The Corporate EXIT Fairness Act would tighten rules and take away tax incentives for corporate inversions. The bill would apply an exit tax to any U.S. company changing to foreign control, preventing the new foreign company from accessing tax-free cash of U.S. subsidiary. It would impose an exit tax as the greater of two calculations: either the tax owed on accumulated deferred foreign income of the U.S. controlled foreign corporation, or the tax on the appreciation in value of the U.S. controlled foreign corporation.
“Americans citizens who renounce their citizenship must pay an exit tax,” Doggett said in a statement. “American corporations should too. Corporations that renounce their citizenship not only invert their business operations, they pervert our tax laws. And, instead of rewarding multinationals that revel in single digit effective tax rates, I propose to shut the door on loopholes they exploit, leveling the playing field for small businesses.”

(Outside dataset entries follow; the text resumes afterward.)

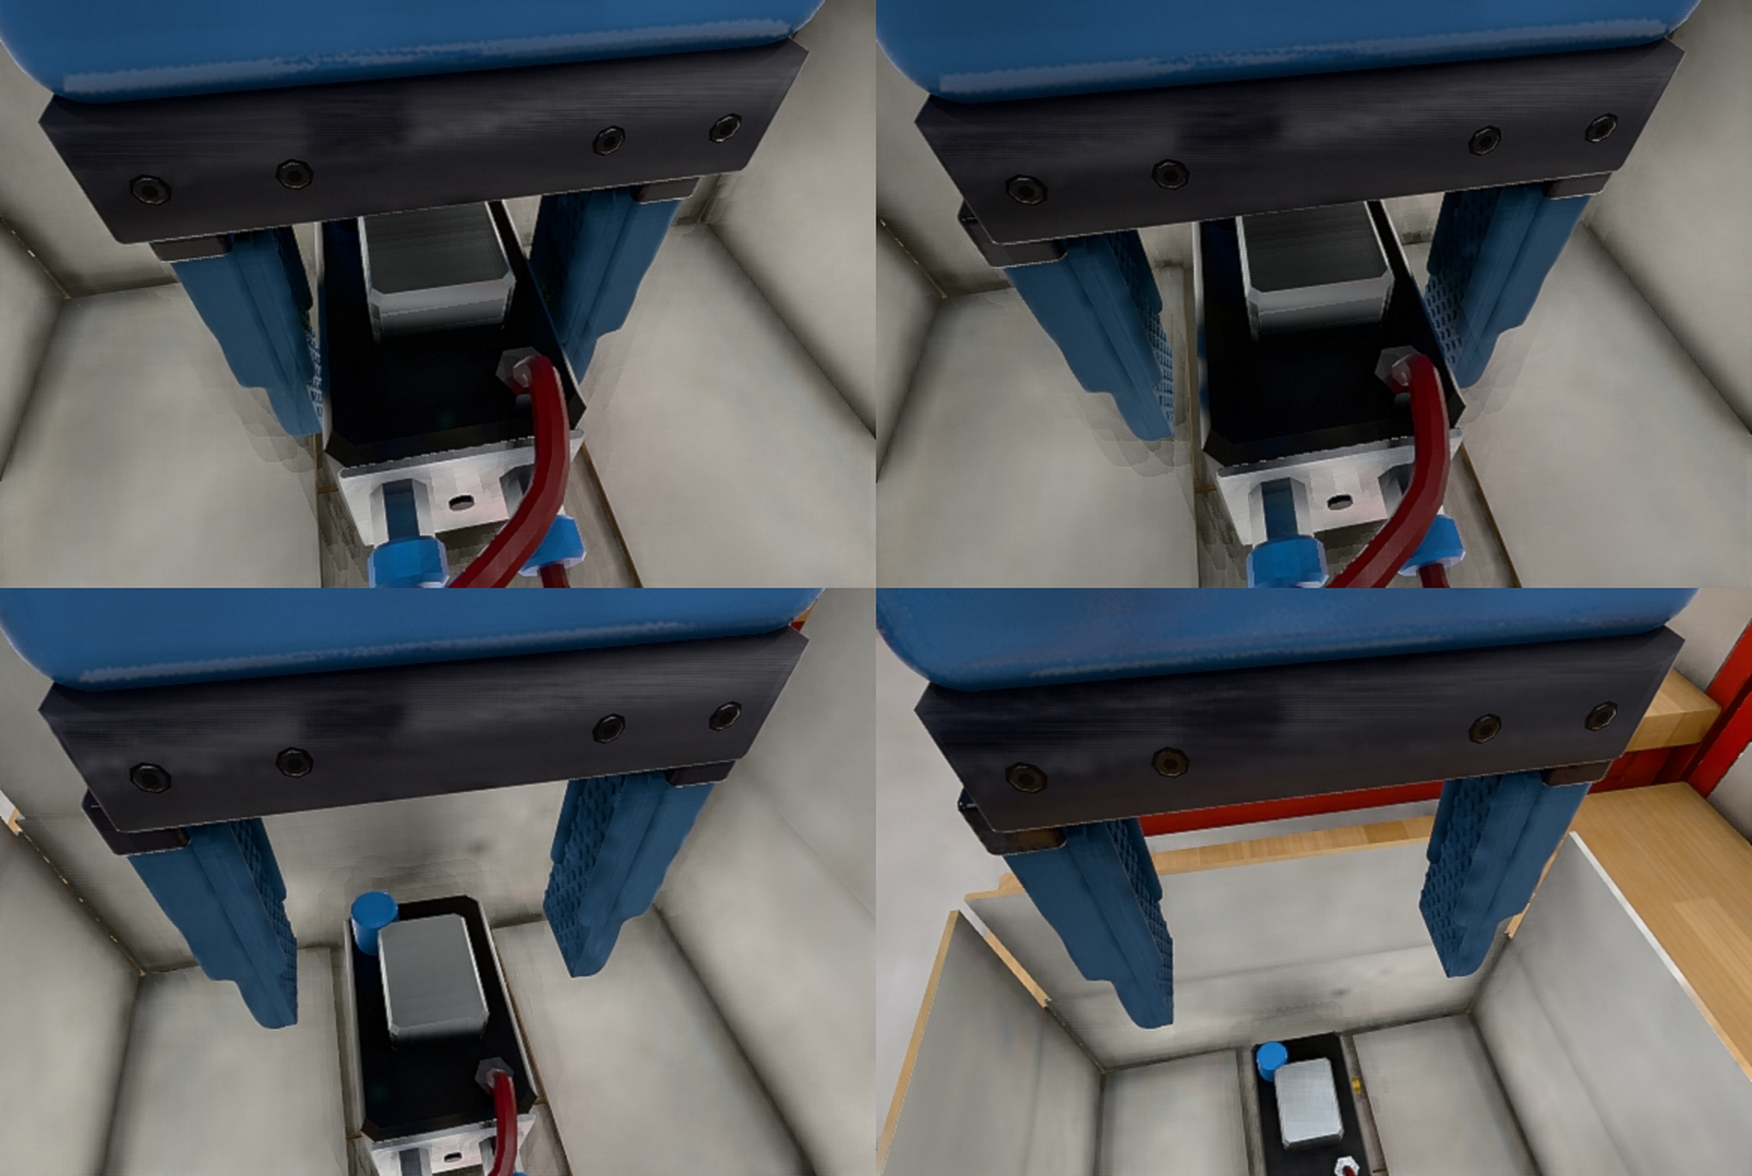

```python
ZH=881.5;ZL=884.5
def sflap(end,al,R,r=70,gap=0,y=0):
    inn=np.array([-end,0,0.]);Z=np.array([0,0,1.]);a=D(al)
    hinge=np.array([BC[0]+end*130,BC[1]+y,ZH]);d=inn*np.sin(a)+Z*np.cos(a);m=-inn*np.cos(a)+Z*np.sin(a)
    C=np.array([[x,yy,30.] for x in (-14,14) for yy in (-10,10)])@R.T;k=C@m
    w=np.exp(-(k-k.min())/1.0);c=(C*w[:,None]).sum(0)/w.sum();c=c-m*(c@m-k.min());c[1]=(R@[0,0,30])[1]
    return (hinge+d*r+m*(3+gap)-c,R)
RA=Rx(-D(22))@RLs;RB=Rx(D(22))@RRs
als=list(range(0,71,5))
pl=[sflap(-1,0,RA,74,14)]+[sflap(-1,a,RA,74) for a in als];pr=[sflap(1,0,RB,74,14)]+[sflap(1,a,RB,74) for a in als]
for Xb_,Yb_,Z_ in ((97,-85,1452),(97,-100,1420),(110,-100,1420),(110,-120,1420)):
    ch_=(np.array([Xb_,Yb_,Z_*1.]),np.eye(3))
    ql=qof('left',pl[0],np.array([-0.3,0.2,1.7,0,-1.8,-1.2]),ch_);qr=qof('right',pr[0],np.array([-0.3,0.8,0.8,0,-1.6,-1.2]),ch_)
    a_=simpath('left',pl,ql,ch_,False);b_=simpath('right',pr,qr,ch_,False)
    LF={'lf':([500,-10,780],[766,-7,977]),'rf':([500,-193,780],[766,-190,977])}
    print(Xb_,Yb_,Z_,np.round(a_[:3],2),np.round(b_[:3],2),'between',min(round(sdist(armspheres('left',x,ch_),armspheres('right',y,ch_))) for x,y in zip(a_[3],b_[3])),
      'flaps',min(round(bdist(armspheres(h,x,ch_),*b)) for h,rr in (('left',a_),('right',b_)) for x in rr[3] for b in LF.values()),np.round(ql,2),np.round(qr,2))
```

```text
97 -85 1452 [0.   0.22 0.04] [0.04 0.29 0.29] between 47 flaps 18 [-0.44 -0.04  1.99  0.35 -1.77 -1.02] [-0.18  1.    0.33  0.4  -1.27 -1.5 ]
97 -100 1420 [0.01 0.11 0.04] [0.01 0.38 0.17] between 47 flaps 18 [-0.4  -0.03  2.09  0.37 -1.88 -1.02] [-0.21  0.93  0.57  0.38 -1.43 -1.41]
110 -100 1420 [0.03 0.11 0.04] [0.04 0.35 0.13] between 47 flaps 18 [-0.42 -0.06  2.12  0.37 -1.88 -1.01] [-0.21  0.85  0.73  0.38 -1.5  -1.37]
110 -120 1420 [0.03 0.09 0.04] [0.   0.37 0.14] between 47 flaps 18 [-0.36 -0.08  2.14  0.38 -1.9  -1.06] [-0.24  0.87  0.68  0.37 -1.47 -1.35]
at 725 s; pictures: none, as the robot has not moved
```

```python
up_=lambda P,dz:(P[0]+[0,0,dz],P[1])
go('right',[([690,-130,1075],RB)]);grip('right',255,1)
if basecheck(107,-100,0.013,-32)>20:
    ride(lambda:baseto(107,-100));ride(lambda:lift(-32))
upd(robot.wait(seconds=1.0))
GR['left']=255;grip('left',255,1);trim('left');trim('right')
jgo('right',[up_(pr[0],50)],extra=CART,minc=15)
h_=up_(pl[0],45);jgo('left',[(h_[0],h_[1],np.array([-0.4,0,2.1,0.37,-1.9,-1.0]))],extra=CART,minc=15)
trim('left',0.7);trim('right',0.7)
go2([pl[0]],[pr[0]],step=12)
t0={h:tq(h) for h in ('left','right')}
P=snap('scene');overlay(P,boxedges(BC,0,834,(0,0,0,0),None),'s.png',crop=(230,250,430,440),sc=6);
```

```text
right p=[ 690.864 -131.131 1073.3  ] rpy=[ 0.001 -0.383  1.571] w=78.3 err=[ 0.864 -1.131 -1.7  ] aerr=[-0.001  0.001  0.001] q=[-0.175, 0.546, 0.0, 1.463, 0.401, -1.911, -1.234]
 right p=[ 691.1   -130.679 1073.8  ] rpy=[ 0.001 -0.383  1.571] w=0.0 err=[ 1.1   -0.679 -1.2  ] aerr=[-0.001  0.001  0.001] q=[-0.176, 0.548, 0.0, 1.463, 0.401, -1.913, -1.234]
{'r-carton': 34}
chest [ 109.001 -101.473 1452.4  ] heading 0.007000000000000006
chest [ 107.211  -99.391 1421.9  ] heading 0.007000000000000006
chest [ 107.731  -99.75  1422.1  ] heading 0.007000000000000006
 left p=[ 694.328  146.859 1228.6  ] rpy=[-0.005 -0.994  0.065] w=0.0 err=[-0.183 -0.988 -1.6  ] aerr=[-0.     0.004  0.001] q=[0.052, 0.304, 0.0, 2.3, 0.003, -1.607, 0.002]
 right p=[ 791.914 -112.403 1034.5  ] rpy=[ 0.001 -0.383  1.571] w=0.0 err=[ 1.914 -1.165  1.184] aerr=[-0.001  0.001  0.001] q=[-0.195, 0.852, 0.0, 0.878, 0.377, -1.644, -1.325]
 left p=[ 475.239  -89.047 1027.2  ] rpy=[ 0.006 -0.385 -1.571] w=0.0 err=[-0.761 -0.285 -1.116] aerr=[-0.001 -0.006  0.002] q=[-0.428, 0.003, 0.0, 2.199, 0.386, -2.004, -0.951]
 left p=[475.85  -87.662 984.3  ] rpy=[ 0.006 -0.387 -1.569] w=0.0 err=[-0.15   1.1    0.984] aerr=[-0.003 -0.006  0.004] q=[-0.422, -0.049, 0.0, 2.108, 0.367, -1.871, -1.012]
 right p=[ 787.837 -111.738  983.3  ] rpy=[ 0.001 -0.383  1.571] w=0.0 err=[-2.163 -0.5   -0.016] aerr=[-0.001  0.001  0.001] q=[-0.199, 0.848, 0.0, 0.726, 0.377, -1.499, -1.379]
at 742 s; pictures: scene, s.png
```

The bill would also tighten restrictions on corporate inversions, increasing the threshold of foreign ownership required to accomplish the inversion for tax purposes, while imposing an independent management-and-control test that might prevent other attempted inversions. If a company does not accomplish its tax-avoiding inversion aim under the tighter threshold levels set by the bill, then it would continue to be taxed as a U.S. company.
“Hard working Rhode Islanders can’t use tax havens to avoid paying their taxes,” said Whitehouse in a statement. “Corporations and hedge fund managers shouldn’t be able to either. This bill would make the tax code fairer for American companies that play by the rules.”

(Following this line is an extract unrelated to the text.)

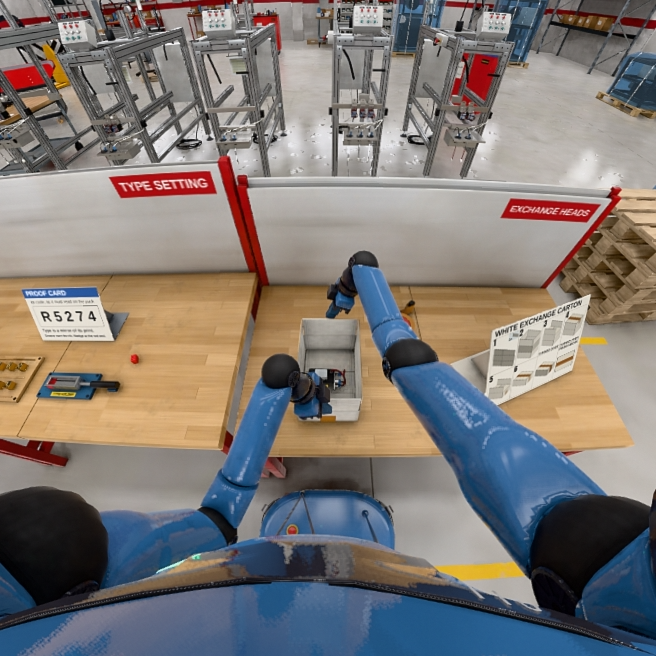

Similar legislation has been introduced by Democrats in previous congressional terms, particularly by former Sen. Carl Levin of MIchigan, but has not advanced far in the Republican-controlled Congress of recent years. However, with Congress now getting ready for a comprehensive tax reform overhaul, Democrats are re-introducing some of their past proposals.
Both bills have been endorsed by the Financial Accountability and Corporate Transparency (FACT) Coalition, Americans for Tax Fairness, Fair Share, the Institute on Taxation and Economic Policy, the Main Street Alliance, Oxfam America, Public Citizen, U.S. PIRG, and American Sustainable Business Council.

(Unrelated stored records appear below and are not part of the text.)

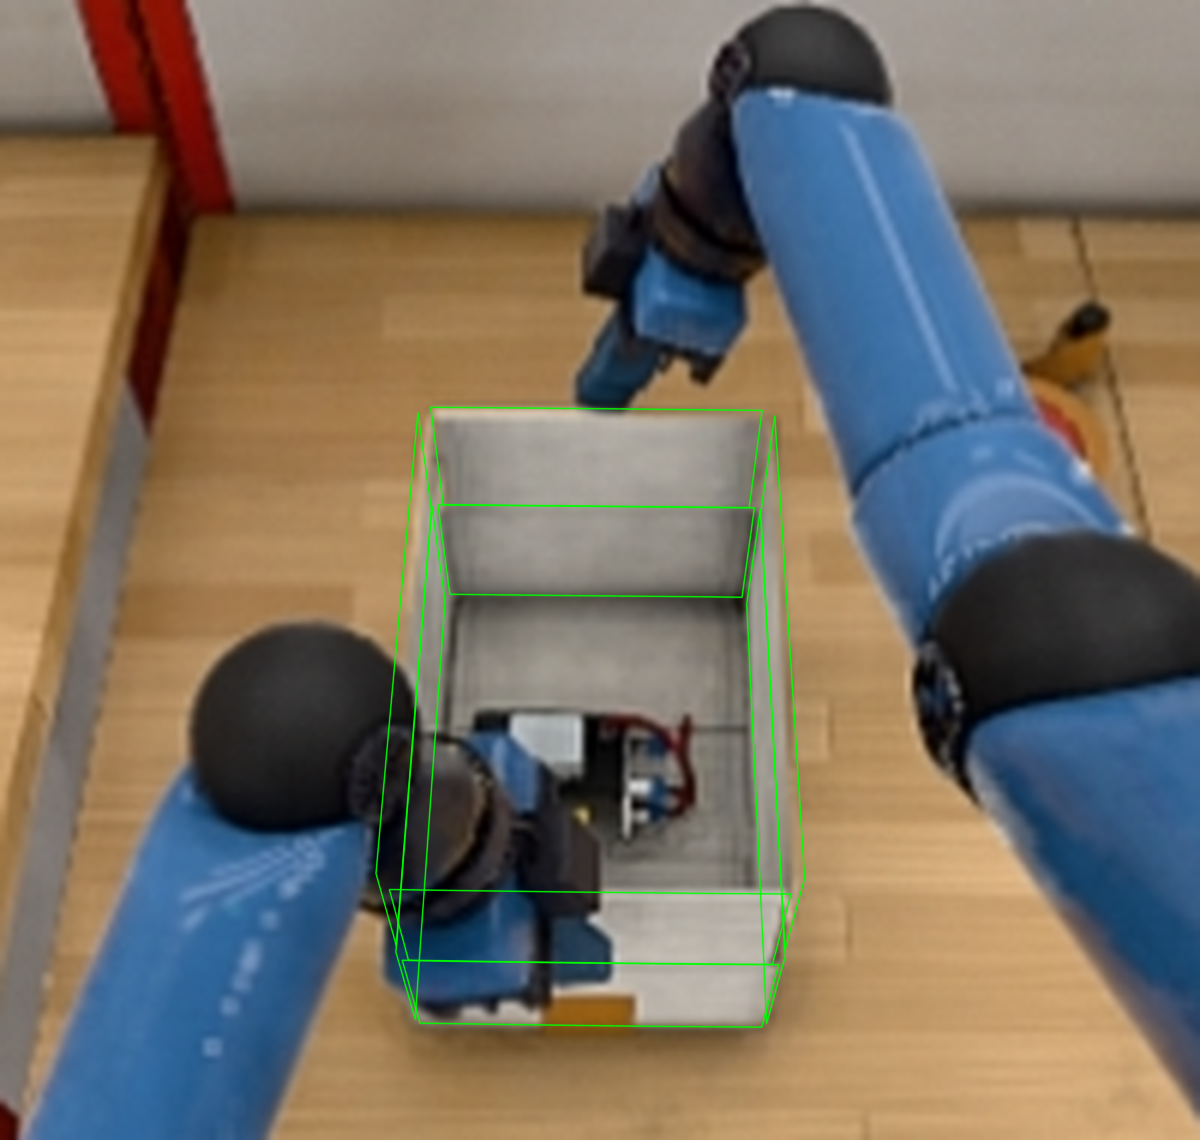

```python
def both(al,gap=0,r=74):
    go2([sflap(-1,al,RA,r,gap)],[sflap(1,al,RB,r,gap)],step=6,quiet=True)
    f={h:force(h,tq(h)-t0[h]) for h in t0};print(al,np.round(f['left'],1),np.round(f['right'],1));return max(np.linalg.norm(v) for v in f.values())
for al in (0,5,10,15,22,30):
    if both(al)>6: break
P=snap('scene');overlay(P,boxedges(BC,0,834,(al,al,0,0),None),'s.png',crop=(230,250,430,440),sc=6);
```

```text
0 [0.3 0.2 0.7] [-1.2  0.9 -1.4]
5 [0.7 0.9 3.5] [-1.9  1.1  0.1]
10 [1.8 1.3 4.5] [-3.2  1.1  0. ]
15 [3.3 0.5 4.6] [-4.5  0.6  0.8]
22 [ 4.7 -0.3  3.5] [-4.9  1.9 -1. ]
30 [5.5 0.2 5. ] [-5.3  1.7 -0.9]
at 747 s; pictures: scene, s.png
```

A recent U.S. PIRG report found that at least 73 percent of Fortune 500 companies operate subsidiaries in offshore tax havens. “Taxpayers and small businesses shouldn’t have to pick up the tab for companies that hide their income in offshore destinations,” said U.S. PIRG tax and budget associate Allie Robins in a statement. “When companies rely on our workforce, our infrastructure, and our robust markets to earn their profits, they shouldn’t then play games and use gimmicks to avoid their taxes.”
Other groups also offered praise for the bill. “The Stop Tax Haven Abuse Act and the Corporate EXIT Fairness Act offer the type of tax reform we need—they would close unfair tax loopholes that allow multinational companies to offshore profits and escape responsibility for paying their fair share,” said FACT Coalition deputy director Clark Gascoigne in a statement. “Tax haven abuse now costs American taxpayers up to $180 billion per year. When multinational companies and wealthy individuals abuse tax havens, it’s domestic businesses and middle-class Americans who get left picking up the tab. The reforms in these bills could and should garner bipartisan support, while offering more sensible and popular reforms than the radical alternatives that are dividing the Congress, including the border adjustment tax.”
Eric LeCompte, executive director of Jubilee USA Network, a religious development organization, said in a statement, “Governments around the world need greater revenues to meet their budgets. Congress needs to pass legislation that closes loopholes. This legislation helps shine a spotlight on the problem of tax havens. It helps track where companies are paying or not paying taxes. Tax avoidance, evasion and corruption are too often thefts from the poor and we have a moral imperative to act.”